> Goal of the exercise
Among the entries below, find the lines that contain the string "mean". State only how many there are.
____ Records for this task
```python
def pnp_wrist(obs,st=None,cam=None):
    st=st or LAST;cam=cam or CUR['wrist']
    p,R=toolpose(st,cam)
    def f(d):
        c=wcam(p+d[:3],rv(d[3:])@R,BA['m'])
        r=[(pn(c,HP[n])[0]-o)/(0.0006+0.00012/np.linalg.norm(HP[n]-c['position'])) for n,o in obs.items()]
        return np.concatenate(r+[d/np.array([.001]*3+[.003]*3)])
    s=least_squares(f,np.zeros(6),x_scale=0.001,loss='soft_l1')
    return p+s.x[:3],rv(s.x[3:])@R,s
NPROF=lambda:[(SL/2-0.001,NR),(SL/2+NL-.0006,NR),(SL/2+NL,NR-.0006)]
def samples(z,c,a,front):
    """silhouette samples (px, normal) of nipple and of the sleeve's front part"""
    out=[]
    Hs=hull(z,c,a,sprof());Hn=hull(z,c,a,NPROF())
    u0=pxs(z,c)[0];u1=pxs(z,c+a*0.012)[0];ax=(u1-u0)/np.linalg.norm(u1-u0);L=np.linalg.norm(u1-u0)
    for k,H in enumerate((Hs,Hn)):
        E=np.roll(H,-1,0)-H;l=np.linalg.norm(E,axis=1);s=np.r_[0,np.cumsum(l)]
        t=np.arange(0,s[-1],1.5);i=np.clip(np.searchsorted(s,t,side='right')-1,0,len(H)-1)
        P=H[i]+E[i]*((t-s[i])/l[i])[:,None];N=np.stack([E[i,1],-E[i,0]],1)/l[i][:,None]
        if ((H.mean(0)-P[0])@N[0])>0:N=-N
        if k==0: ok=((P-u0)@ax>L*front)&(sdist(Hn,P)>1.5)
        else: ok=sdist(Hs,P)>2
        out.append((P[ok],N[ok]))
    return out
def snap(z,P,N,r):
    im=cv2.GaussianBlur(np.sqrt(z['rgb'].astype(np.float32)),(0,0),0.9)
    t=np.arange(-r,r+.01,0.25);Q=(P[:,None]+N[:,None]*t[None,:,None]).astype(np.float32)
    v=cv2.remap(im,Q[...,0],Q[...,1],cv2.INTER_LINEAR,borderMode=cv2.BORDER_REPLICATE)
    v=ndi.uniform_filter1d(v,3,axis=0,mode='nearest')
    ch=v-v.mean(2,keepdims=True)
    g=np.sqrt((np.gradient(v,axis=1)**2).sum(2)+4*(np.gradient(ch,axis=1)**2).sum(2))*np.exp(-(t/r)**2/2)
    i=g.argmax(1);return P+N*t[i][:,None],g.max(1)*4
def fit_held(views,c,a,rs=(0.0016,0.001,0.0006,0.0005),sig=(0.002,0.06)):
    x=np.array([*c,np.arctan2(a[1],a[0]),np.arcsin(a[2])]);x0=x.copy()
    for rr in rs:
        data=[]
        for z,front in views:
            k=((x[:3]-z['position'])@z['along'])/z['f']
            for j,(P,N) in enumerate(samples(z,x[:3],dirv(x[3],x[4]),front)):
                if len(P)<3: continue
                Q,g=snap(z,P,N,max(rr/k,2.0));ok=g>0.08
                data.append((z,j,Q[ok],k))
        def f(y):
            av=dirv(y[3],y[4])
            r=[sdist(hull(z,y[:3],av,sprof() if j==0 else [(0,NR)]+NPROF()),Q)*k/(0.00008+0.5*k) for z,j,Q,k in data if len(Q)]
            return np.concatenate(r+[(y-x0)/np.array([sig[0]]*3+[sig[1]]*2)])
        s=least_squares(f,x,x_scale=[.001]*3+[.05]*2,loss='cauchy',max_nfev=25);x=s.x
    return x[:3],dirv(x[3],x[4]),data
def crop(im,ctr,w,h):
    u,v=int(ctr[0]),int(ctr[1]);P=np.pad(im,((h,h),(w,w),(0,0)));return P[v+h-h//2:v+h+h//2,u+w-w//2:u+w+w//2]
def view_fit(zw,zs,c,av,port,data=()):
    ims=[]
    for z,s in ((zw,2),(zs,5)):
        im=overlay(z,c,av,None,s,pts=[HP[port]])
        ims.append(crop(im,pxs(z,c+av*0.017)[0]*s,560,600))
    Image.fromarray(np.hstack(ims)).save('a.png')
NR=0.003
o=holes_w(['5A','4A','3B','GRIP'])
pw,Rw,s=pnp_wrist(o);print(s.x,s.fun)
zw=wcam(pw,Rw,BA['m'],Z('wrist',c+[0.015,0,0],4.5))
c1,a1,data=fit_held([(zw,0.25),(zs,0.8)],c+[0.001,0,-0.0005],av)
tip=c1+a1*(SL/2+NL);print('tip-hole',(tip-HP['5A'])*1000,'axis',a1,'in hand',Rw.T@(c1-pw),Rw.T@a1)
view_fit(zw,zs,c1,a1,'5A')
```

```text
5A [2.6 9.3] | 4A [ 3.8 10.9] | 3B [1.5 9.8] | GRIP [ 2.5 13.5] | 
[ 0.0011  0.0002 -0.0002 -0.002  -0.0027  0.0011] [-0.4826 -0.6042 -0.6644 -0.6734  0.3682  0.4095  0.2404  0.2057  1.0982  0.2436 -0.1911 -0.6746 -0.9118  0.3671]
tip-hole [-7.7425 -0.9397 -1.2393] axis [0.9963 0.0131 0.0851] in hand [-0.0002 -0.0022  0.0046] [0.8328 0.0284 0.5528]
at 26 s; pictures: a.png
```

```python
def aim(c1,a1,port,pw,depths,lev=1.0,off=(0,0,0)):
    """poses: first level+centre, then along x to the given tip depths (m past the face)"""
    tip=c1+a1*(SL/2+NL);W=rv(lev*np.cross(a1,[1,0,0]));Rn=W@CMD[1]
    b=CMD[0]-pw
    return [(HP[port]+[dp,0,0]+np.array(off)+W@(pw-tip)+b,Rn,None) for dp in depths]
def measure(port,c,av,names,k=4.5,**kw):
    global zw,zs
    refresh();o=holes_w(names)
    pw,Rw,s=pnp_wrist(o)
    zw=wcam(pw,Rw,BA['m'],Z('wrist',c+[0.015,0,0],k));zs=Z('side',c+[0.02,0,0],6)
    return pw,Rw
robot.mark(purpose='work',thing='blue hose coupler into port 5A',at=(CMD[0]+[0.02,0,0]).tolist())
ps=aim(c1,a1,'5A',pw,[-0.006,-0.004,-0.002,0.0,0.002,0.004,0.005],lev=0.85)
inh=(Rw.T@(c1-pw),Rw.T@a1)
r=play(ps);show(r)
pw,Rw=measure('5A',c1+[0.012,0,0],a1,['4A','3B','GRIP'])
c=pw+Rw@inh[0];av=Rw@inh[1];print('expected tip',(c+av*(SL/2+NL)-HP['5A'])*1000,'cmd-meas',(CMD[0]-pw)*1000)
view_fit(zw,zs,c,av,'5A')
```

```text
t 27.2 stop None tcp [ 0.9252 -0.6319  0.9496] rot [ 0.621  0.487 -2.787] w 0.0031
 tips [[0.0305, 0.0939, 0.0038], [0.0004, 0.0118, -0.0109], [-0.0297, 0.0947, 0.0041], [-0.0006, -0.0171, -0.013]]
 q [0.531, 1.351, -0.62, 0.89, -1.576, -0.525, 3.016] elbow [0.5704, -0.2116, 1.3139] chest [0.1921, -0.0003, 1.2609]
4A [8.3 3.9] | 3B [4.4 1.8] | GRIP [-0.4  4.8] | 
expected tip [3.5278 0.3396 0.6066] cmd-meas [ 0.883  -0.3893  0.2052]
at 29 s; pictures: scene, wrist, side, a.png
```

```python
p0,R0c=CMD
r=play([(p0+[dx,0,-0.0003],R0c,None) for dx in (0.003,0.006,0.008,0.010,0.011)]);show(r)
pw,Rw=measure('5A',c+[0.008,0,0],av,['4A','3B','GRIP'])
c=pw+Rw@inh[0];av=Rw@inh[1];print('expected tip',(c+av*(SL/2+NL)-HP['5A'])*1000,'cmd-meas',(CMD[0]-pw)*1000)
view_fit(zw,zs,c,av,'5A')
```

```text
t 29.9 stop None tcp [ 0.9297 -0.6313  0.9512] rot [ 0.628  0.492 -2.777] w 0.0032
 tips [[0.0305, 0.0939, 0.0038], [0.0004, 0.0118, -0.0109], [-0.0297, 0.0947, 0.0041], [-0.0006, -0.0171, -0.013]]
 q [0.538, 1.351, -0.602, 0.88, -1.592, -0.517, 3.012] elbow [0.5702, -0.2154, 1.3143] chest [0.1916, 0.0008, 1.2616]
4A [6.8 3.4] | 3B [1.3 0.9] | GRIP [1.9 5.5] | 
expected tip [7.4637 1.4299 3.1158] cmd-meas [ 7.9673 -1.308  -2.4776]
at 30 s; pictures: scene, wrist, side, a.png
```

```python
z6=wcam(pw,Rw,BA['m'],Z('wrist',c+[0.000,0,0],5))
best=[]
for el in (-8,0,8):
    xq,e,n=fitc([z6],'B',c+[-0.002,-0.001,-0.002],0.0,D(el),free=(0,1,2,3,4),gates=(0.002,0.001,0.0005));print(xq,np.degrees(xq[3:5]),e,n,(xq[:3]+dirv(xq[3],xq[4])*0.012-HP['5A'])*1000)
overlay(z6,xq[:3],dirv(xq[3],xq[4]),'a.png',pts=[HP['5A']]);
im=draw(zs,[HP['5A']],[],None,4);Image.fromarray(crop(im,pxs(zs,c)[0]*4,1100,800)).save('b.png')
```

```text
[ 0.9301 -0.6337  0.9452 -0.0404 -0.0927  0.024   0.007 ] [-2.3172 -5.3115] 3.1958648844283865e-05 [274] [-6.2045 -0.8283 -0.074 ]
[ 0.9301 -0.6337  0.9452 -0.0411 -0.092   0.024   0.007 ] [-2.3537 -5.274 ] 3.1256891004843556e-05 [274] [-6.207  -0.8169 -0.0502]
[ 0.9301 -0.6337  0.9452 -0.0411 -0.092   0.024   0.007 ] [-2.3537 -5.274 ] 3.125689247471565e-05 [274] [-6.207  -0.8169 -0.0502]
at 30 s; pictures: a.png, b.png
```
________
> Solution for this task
2